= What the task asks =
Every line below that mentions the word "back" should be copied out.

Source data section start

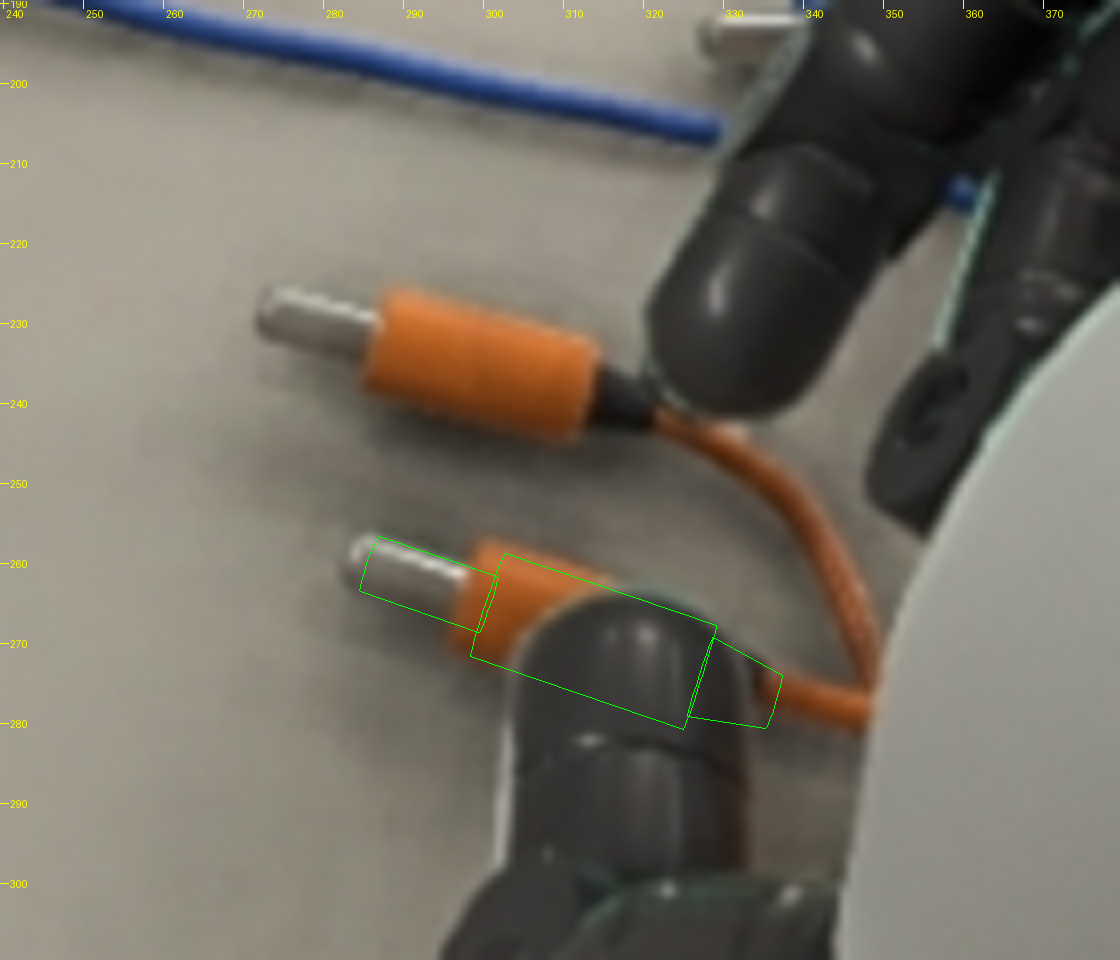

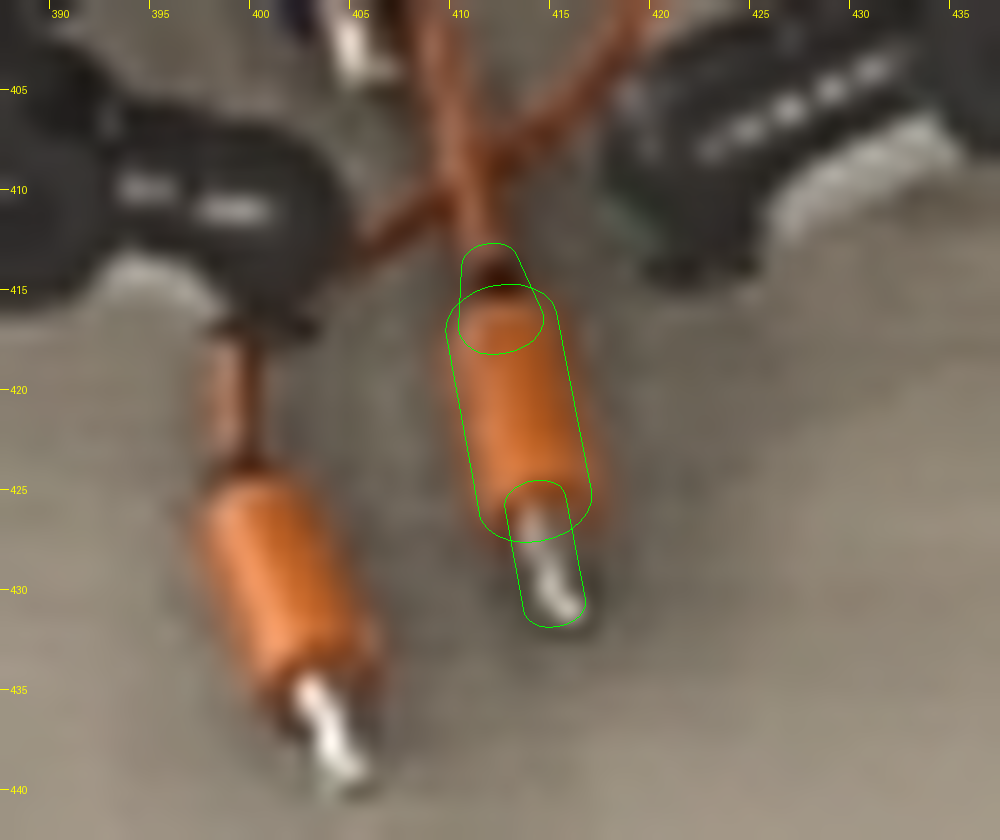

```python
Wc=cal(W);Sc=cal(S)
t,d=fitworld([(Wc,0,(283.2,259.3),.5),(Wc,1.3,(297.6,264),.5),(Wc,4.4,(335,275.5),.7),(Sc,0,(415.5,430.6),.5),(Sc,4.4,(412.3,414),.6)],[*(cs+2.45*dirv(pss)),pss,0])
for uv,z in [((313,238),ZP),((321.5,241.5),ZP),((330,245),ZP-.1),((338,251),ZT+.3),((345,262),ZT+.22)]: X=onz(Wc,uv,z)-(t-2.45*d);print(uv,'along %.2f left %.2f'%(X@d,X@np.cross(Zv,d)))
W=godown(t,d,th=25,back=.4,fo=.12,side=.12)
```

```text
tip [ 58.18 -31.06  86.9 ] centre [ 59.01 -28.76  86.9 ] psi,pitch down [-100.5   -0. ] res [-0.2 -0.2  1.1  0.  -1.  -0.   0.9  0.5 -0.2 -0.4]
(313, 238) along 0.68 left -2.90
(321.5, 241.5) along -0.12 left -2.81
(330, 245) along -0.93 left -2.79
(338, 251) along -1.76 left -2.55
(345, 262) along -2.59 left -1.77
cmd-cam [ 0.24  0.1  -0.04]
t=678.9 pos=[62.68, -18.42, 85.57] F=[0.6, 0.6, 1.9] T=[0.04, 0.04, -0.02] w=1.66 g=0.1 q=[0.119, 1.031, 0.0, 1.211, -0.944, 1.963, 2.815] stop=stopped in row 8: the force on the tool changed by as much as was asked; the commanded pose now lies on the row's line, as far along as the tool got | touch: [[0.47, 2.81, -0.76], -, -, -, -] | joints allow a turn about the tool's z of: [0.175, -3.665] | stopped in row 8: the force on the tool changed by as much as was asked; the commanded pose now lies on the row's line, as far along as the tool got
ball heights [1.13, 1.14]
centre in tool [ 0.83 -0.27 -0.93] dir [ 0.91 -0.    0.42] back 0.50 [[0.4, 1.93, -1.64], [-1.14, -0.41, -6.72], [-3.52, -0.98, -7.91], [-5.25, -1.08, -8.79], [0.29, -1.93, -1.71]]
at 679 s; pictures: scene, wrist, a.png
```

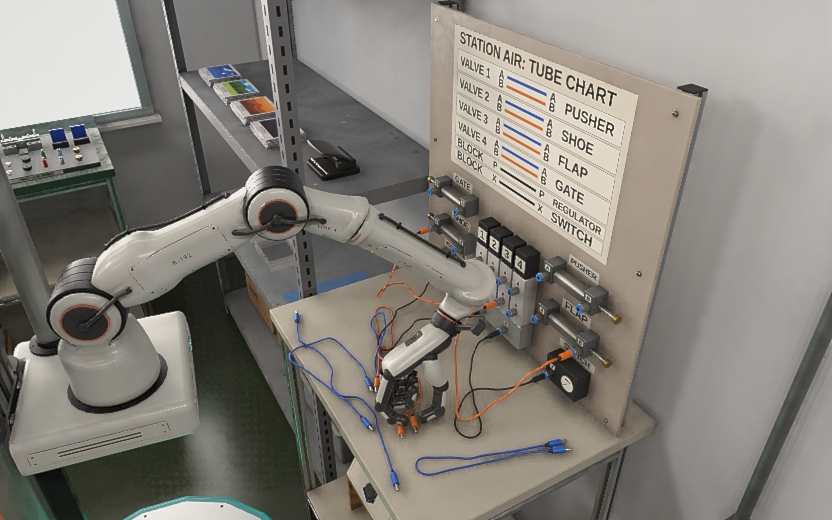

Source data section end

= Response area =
W=godown(t,d,th=25,back=.4,fo=.12,side=.12)
centre in tool [ 0.83 -0.27 -0.93] dir [ 0.91 -0.    0.42] back 0.50 [[0.4, 1.93, -1.64], [-1.14, -0.41, -6.72], [-3.52, -0.98, -7.91], [-5.25, -1.08, -8.79], [0.29, -1.93, -1.71]]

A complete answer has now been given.